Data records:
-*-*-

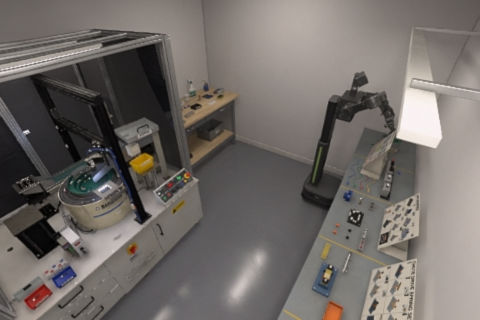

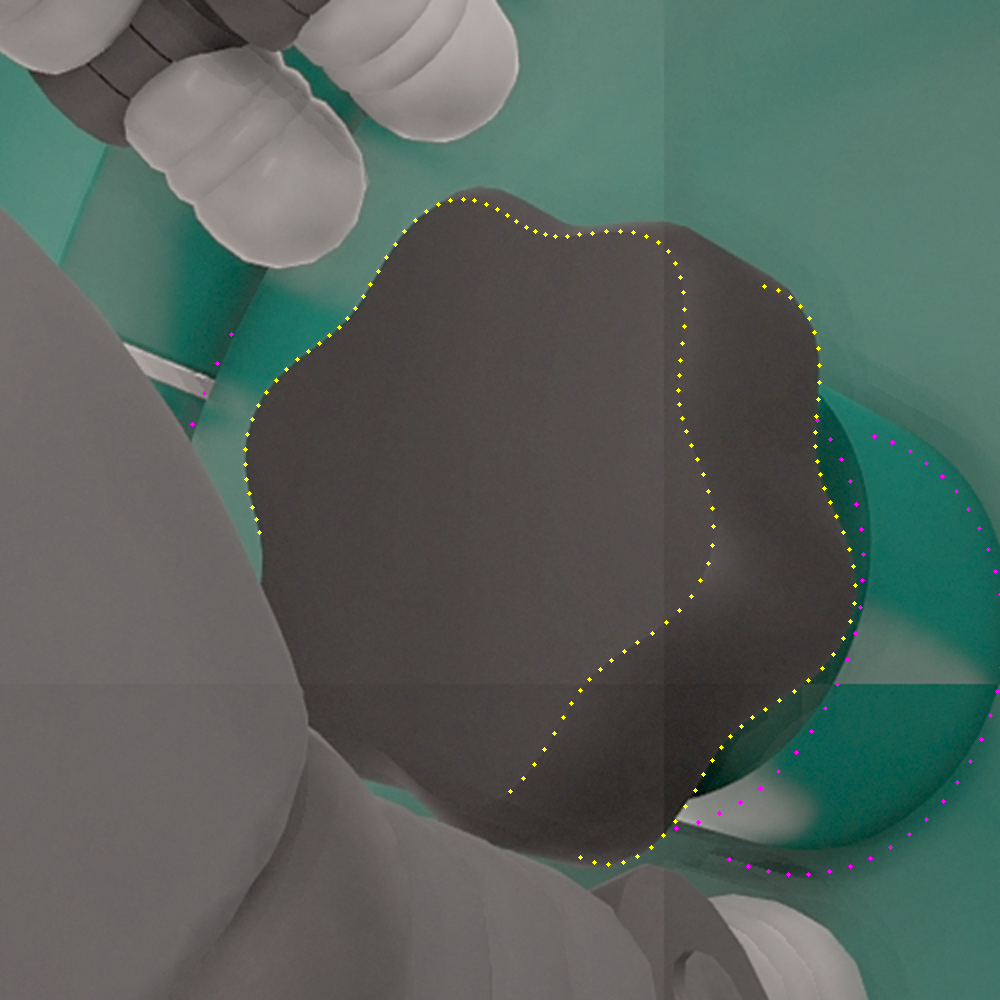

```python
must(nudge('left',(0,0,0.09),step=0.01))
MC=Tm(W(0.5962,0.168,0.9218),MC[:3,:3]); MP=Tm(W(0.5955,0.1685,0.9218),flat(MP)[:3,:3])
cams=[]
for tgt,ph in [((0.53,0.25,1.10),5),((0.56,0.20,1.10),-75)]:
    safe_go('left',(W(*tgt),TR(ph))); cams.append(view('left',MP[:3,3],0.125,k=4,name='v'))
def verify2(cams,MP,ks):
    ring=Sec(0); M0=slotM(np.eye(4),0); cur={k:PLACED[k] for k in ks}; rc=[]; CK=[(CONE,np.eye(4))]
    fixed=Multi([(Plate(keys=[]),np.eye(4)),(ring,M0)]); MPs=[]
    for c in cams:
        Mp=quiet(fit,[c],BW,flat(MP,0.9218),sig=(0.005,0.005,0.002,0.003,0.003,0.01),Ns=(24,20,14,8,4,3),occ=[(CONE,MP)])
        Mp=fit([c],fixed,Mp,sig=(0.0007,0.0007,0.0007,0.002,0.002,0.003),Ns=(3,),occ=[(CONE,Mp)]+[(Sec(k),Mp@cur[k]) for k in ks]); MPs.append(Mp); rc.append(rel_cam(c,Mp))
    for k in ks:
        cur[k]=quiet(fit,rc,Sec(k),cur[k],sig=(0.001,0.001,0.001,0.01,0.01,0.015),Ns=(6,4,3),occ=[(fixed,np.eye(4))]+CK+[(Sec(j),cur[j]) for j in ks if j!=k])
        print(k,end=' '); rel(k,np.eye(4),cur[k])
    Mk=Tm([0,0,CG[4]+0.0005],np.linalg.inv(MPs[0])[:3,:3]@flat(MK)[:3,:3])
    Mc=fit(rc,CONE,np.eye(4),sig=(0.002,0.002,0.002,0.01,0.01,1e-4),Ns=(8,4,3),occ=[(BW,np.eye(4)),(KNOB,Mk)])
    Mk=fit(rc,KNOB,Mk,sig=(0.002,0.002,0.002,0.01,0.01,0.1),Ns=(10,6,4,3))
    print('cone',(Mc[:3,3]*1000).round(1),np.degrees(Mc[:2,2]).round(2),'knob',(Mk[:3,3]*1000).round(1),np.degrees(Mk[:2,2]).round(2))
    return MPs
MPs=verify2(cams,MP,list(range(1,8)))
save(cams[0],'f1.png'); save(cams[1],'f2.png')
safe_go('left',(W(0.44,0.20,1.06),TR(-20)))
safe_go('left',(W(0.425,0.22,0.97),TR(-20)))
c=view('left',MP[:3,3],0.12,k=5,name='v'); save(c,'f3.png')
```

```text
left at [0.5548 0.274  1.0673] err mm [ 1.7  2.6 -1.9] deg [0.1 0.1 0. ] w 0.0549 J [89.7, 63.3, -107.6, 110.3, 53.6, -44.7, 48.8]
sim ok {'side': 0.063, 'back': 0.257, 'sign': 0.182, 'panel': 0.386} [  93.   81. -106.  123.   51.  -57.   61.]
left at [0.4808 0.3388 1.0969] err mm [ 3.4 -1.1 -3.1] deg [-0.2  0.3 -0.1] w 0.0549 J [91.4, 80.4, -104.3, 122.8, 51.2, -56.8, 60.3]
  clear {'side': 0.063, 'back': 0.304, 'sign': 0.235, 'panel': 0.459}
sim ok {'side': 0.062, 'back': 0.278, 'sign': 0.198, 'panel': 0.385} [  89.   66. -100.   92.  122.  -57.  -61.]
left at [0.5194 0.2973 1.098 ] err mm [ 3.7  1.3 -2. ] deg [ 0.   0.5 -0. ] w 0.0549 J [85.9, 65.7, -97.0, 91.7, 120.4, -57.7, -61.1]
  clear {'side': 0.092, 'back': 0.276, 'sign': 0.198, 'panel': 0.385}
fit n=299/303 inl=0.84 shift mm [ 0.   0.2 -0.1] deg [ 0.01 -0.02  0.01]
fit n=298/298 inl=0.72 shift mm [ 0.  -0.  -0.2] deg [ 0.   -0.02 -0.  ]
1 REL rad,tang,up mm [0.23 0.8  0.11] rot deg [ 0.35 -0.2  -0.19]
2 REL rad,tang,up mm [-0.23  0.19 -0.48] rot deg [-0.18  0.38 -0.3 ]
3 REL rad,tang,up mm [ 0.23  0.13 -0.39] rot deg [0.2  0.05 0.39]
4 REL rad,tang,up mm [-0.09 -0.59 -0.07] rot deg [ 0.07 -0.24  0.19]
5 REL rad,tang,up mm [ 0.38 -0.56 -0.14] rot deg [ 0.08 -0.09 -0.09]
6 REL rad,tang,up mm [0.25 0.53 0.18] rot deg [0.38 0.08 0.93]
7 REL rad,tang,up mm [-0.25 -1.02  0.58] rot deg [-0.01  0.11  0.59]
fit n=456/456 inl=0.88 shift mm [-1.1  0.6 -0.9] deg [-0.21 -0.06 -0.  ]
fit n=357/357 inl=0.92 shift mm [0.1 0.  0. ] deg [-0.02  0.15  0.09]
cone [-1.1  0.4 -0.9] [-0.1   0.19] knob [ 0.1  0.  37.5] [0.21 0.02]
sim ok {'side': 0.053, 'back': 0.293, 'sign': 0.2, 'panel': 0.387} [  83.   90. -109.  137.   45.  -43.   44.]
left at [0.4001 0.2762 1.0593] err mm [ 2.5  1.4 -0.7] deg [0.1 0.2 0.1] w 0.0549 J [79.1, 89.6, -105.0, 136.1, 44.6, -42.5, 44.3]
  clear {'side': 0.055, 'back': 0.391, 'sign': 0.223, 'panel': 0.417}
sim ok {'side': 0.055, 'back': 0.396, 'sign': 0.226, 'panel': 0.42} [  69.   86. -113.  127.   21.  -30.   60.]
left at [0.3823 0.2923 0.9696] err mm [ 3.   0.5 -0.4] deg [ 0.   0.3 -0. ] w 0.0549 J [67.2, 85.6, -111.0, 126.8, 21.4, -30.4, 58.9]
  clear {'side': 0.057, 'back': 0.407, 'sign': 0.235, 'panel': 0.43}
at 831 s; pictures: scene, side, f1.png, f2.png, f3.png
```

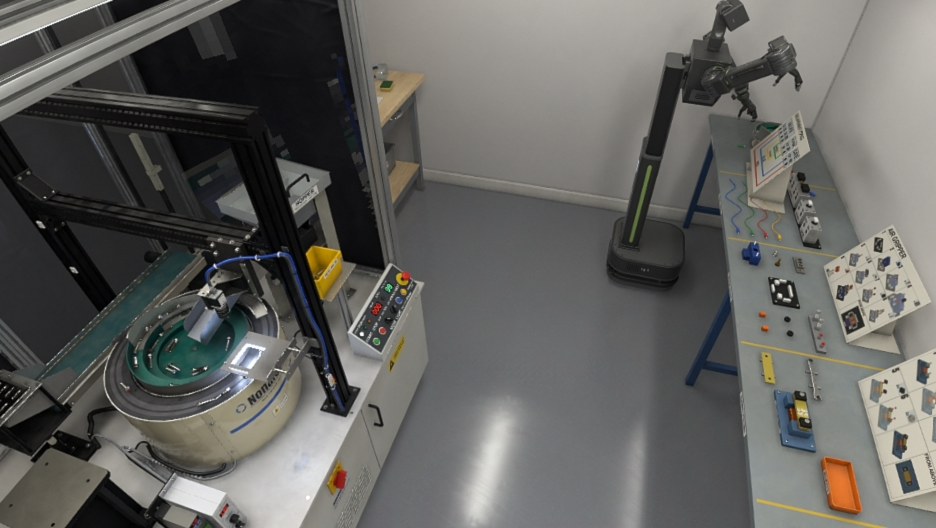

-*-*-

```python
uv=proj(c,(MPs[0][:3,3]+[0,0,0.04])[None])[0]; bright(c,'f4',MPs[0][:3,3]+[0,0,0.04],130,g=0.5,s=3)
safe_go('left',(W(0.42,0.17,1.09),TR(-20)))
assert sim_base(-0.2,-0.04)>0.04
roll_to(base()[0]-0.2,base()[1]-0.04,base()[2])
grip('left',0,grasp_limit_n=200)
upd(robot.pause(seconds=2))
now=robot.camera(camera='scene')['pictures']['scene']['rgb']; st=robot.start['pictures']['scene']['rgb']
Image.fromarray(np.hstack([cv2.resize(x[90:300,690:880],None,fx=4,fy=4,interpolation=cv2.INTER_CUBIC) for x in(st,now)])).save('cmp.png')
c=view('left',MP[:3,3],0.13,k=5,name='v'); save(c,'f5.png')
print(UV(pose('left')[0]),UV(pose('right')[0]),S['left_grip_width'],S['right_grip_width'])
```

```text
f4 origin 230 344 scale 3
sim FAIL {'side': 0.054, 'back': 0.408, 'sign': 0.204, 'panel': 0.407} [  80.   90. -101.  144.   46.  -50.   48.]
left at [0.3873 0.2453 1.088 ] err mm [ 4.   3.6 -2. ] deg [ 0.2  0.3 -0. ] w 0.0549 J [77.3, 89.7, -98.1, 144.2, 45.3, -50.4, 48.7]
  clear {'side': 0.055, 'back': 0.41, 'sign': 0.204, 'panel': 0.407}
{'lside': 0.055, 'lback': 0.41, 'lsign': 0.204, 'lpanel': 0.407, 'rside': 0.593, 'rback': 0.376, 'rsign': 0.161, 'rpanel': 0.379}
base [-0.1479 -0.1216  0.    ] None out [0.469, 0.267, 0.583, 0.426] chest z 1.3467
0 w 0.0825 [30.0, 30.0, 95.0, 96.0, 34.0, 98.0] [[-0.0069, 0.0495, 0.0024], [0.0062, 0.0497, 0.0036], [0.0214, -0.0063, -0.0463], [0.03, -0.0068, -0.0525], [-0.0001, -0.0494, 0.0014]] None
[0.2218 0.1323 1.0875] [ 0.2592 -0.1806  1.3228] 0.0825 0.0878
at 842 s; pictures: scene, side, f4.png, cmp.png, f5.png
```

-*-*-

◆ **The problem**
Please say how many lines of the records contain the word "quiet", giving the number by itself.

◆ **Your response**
2